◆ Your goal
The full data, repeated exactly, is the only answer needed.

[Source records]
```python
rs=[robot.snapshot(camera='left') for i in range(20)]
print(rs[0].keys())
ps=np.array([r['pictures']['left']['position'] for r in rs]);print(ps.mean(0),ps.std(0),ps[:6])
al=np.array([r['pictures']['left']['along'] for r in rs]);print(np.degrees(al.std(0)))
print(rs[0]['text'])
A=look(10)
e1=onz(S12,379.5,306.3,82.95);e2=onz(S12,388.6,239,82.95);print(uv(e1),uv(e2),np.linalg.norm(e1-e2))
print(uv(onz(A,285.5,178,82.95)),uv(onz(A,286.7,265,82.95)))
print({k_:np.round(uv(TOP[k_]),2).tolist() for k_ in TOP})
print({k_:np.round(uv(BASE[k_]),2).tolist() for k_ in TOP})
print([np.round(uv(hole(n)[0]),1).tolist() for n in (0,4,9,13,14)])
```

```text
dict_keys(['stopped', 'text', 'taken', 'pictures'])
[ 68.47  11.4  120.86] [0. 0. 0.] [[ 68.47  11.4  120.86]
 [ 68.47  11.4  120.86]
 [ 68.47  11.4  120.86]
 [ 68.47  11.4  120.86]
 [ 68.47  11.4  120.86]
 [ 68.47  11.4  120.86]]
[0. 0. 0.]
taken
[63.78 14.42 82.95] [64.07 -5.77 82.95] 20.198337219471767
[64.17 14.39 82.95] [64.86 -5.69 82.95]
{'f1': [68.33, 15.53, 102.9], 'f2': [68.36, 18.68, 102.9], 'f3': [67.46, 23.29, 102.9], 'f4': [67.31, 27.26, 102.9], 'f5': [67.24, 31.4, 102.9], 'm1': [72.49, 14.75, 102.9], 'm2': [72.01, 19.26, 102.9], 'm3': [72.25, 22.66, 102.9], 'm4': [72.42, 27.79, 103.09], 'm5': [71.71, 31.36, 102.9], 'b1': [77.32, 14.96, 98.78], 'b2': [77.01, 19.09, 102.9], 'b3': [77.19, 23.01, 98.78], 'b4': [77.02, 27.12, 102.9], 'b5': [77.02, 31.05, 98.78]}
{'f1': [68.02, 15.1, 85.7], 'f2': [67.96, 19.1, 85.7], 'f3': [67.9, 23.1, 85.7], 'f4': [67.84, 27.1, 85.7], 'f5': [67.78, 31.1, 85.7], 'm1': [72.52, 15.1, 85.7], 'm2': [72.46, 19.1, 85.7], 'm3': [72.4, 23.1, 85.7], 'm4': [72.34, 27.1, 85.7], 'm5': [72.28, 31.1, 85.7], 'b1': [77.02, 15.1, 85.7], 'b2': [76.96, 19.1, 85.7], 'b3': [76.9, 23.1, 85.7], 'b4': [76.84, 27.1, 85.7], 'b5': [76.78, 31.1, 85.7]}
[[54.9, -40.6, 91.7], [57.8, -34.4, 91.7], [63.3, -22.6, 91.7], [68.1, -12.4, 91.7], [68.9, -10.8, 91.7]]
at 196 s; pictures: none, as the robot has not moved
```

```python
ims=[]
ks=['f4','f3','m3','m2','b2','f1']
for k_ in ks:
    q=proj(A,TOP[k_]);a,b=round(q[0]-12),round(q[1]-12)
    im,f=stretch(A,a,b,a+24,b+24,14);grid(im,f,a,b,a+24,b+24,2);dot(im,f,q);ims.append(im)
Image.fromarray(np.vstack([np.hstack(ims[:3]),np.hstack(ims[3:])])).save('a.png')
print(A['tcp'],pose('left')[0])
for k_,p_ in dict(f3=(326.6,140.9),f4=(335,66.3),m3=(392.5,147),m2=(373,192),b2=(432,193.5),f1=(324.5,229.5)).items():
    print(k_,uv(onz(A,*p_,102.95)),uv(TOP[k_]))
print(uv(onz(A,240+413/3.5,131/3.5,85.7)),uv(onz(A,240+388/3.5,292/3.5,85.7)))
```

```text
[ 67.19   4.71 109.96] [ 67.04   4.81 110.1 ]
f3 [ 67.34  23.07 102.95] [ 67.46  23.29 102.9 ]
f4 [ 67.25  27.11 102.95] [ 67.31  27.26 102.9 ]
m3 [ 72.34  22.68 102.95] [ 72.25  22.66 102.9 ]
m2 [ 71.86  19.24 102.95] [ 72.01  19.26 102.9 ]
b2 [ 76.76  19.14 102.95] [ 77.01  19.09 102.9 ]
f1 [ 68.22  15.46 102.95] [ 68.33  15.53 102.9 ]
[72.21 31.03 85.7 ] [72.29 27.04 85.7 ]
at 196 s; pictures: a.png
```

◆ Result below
```python
rs=[robot.snapshot(camera='left') for i in range(20)]
print(rs[0].keys())
ps=np.array([r['pictures']['left']['position'] for r in rs]);print(ps.mean(0),ps.std(0),ps[:6])
al=np.array([r['pictures']['left']['along'] for r in rs]);print(np.degrees(al.std(0)))
print(rs[0]['text'])
A=look(10)
e1=onz(S12,379.5,306.3,82.95);e2=onz(S12,388.6,239,82.95);print(uv(e1),uv(e2),np.linalg.norm(e1-e2))
print(uv(onz(A,285.5,178,82.95)),uv(onz(A,286.7,265,82.95)))
print({k_:np.round(uv(TOP[k_]),2).tolist() for k_ in TOP})
print({k_:np.round(uv(BASE[k_]),2).tolist() for k_ in TOP})
print([np.round(uv(hole(n)[0]),1).tolist() for n in (0,4,9,13,14)])
```

```text
dict_keys(['stopped', 'text', 'taken', 'pictures'])
[ 68.47  11.4  120.86] [0. 0. 0.] [[ 68.47  11.4  120.86]
 [ 68.47  11.4  120.86]
 [ 68.47  11.4  120.86]
 [ 68.47  11.4  120.86]
 [ 68.47  11.4  120.86]
 [ 68.47  11.4  120.86]]
[0. 0. 0.]
taken
[63.78 14.42 82.95] [64.07 -5.77 82.95] 20.198337219471767
[64.17 14.39 82.95] [64.86 -5.69 82.95]
{'f1': [68.33, 15.53, 102.9], 'f2': [68.36, 18.68, 102.9], 'f3': [67.46, 23.29, 102.9], 'f4': [67.31, 27.26, 102.9], 'f5': [67.24, 31.4, 102.9], 'm1': [72.49, 14.75, 102.9], 'm2': [72.01, 19.26, 102.9], 'm3': [72.25, 22.66, 102.9], 'm4': [72.42, 27.79, 103.09], 'm5': [71.71, 31.36, 102.9], 'b1': [77.32, 14.96, 98.78], 'b2': [77.01, 19.09, 102.9], 'b3': [77.19, 23.01, 98.78], 'b4': [77.02, 27.12, 102.9], 'b5': [77.02, 31.05, 98.78]}
{'f1': [68.02, 15.1, 85.7], 'f2': [67.96, 19.1, 85.7], 'f3': [67.9, 23.1, 85.7], 'f4': [67.84, 27.1, 85.7], 'f5': [67.78, 31.1, 85.7], 'm1': [72.52, 15.1, 85.7], 'm2': [72.46, 19.1, 85.7], 'm3': [72.4, 23.1, 85.7], 'm4': [72.34, 27.1, 85.7], 'm5': [72.28, 31.1, 85.7], 'b1': [77.02, 15.1, 85.7], 'b2': [76.96, 19.1, 85.7], 'b3': [76.9, 23.1, 85.7], 'b4': [76.84, 27.1, 85.7], 'b5': [76.78, 31.1, 85.7]}
[[54.9, -40.6, 91.7], [57.8, -34.4, 91.7], [63.3, -22.6, 91.7], [68.1, -12.4, 91.7], [68.9, -10.8, 91.7]]
at 196 s; pictures: none, as the robot has not moved
```

```python
ims=[]
ks=['f4','f3','m3','m2','b2','f1']
for k_ in ks:
    q=proj(A,TOP[k_]);a,b=round(q[0]-12),round(q[1]-12)
    im,f=stretch(A,a,b,a+24,b+24,14);grid(im,f,a,b,a+24,b+24,2);dot(im,f,q);ims.append(im)
Image.fromarray(np.vstack([np.hstack(ims[:3]),np.hstack(ims[3:])])).save('a.png')
print(A['tcp'],pose('left')[0])
for k_,p_ in dict(f3=(326.6,140.9),f4=(335,66.3),m3=(392.5,147),m2=(373,192),b2=(432,193.5),f1=(324.5,229.5)).items():
    print(k_,uv(onz(A,*p_,102.95)),uv(TOP[k_]))
print(uv(onz(A,240+413/3.5,131/3.5,85.7)),uv(onz(A,240+388/3.5,292/3.5,85.7)))
```

```text
[ 67.19   4.71 109.96] [ 67.04   4.81 110.1 ]
f3 [ 67.34  23.07 102.95] [ 67.46  23.29 102.9 ]
f4 [ 67.25  27.11 102.95] [ 67.31  27.26 102.9 ]
m3 [ 72.34  22.68 102.95] [ 72.25  22.66 102.9 ]
m2 [ 71.86  19.24 102.95] [ 72.01  19.26 102.9 ]
b2 [ 76.76  19.14 102.95] [ 77.01  19.09 102.9 ]
f1 [ 68.22  15.46 102.95] [ 68.33  15.53 102.9 ]
[72.21 31.03 85.7 ] [72.29 27.04 85.7 ]
at 196 s; pictures: a.png
```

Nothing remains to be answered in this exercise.